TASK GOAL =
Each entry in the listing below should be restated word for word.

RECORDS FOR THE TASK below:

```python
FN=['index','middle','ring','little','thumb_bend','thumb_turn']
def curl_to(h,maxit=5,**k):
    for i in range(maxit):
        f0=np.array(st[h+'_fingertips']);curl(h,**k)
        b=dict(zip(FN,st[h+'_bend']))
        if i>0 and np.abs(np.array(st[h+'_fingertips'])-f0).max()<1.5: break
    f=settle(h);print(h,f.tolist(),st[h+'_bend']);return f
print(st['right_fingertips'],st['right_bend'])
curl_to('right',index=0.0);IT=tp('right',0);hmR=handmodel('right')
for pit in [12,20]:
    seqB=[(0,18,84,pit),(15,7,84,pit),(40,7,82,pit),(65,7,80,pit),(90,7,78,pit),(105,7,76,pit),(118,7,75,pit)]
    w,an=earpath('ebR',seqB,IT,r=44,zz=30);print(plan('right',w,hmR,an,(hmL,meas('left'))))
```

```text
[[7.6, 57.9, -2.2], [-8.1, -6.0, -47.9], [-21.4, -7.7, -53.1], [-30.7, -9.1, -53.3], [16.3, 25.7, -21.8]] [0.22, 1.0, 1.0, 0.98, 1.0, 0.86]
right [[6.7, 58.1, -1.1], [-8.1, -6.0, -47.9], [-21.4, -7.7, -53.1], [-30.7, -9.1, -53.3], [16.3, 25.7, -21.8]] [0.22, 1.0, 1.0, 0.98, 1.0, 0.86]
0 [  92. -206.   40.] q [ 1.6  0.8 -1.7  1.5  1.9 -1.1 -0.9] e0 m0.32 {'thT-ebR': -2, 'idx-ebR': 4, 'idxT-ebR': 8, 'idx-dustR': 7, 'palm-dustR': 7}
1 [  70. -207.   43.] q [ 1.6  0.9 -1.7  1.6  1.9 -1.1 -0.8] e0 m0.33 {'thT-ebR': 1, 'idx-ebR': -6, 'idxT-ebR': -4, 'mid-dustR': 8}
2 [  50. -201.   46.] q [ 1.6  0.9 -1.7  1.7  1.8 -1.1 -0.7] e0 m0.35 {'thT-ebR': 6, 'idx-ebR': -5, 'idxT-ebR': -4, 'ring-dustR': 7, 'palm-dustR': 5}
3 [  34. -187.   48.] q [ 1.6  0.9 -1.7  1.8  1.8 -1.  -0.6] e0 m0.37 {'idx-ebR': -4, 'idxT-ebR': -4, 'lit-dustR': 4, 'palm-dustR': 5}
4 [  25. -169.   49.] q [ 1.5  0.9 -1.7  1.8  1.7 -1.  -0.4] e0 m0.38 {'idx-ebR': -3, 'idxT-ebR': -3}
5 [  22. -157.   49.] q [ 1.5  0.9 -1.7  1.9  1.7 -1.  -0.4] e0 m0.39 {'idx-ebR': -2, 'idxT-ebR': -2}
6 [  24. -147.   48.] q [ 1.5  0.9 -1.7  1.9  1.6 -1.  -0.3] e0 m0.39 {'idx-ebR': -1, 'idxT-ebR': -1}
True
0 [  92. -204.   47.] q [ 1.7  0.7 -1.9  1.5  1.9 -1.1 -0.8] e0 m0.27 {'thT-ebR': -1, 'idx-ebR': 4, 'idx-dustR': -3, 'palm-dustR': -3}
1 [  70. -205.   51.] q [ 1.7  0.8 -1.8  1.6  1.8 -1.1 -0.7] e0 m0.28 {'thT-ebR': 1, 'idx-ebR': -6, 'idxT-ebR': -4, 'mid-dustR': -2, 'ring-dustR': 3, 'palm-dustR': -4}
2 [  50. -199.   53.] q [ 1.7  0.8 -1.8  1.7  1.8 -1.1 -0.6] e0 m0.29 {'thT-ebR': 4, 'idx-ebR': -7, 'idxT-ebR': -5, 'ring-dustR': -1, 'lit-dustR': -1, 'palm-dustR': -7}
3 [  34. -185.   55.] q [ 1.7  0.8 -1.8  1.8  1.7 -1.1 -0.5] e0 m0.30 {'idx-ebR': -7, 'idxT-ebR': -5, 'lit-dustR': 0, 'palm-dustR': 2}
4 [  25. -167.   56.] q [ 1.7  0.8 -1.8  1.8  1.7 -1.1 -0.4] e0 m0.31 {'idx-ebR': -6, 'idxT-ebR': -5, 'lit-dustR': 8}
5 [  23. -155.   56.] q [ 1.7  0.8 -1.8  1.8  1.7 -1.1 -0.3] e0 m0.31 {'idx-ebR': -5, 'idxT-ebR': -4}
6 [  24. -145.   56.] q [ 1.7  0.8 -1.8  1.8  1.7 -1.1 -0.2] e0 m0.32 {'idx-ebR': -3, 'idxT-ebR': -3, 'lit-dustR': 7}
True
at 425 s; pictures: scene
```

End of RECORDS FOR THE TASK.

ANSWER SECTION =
```python
FN=['index','middle','ring','little','thumb_bend','thumb_turn']
def curl_to(h,maxit=5,**k):
    for i in range(maxit):
        f0=np.array(st[h+'_fingertips']);curl(h,**k)
        b=dict(zip(FN,st[h+'_bend']))
        if i>0 and np.abs(np.array(st[h+'_fingertips'])-f0).max()<1.5: break
    f=settle(h);print(h,f.tolist(),st[h+'_bend']);return f
print(st['right_fingertips'],st['right_bend'])
curl_to('right',index=0.0);IT=tp('right',0);hmR=handmodel('right')
for pit in [12,20]:
    seqB=[(0,18,84,pit),(15,7,84,pit),(40,7,82,pit),(65,7,80,pit),(90,7,78,pit),(105,7,76,pit),(118,7,75,pit)]
    w,an=earpath('ebR',seqB,IT,r=44,zz=30);print(plan('right',w,hmR,an,(hmL,meas('left'))))
```

```text
[[7.6, 57.9, -2.2], [-8.1, -6.0, -47.9], [-21.4, -7.7, -53.1], [-30.7, -9.1, -53.3], [16.3, 25.7, -21.8]] [0.22, 1.0, 1.0, 0.98, 1.0, 0.86]
right [[6.7, 58.1, -1.1], [-8.1, -6.0, -47.9], [-21.4, -7.7, -53.1], [-30.7, -9.1, -53.3], [16.3, 25.7, -21.8]] [0.22, 1.0, 1.0, 0.98, 1.0, 0.86]
0 [  92. -206.   40.] q [ 1.6  0.8 -1.7  1.5  1.9 -1.1 -0.9] e0 m0.32 {'thT-ebR': -2, 'idx-ebR': 4, 'idxT-ebR': 8, 'idx-dustR': 7, 'palm-dustR': 7}
1 [  70. -207.   43.] q [ 1.6  0.9 -1.7  1.6  1.9 -1.1 -0.8] e0 m0.33 {'thT-ebR': 1, 'idx-ebR': -6, 'idxT-ebR': -4, 'mid-dustR': 8}
2 [  50. -201.   46.] q [ 1.6  0.9 -1.7  1.7  1.8 -1.1 -0.7] e0 m0.35 {'thT-ebR': 6, 'idx-ebR': -5, 'idxT-ebR': -4, 'ring-dustR': 7, 'palm-dustR': 5}
3 [  34. -187.   48.] q [ 1.6  0.9 -1.7  1.8  1.8 -1.  -0.6] e0 m0.37 {'idx-ebR': -4, 'idxT-ebR': -4, 'lit-dustR': 4, 'palm-dustR': 5}
4 [  25. -169.   49.] q [ 1.5  0.9 -1.7  1.8  1.7 -1.  -0.4] e0 m0.38 {'idx-ebR': -3, 'idxT-ebR': -3}
5 [  22. -157.   49.] q [ 1.5  0.9 -1.7  1.9  1.7 -1.  -0.4] e0 m0.39 {'idx-ebR': -2, 'idxT-ebR': -2}
6 [  24. -147.   48.] q [ 1.5  0.9 -1.7  1.9  1.6 -1.  -0.3] e0 m0.39 {'idx-ebR': -1, 'idxT-ebR': -1}
True
0 [  92. -204.   47.] q [ 1.7  0.7 -1.9  1.5  1.9 -1.1 -0.8] e0 m0.27 {'thT-ebR': -1, 'idx-ebR': 4, 'idx-dustR': -3, 'palm-dustR': -3}
1 [  70. -205.   51.] q [ 1.7  0.8 -1.8  1.6  1.8 -1.1 -0.7] e0 m0.28 {'thT-ebR': 1, 'idx-ebR': -6, 'idxT-ebR': -4, 'mid-dustR': -2, 'ring-dustR': 3, 'palm-dustR': -4}
2 [  50. -199.   53.] q [ 1.7  0.8 -1.8  1.7  1.8 -1.1 -0.6] e0 m0.29 {'thT-ebR': 4, 'idx-ebR': -7, 'idxT-ebR': -5, 'ring-dustR': -1, 'lit-dustR': -1, 'palm-dustR': -7}
3 [  34. -185.   55.] q [ 1.7  0.8 -1.8  1.8  1.7 -1.1 -0.5] e0 m0.30 {'idx-ebR': -7, 'idxT-ebR': -5, 'lit-dustR': 0, 'palm-dustR': 2}
4 [  25. -167.   56.] q [ 1.7  0.8 -1.8  1.8  1.7 -1.1 -0.4] e0 m0.31 {'idx-ebR': -6, 'idxT-ebR': -5, 'lit-dustR': 8}
5 [  23. -155.   56.] q [ 1.7  0.8 -1.8  1.8  1.7 -1.1 -0.3] e0 m0.31 {'idx-ebR': -5, 'idxT-ebR': -4}
6 [  24. -145.   56.] q [ 1.7  0.8 -1.8  1.8  1.7 -1.1 -0.2] e0 m0.32 {'idx-ebR': -3, 'idxT-ebR': -3, 'lit-dustR': 7}
True
at 425 s; pictures: scene
```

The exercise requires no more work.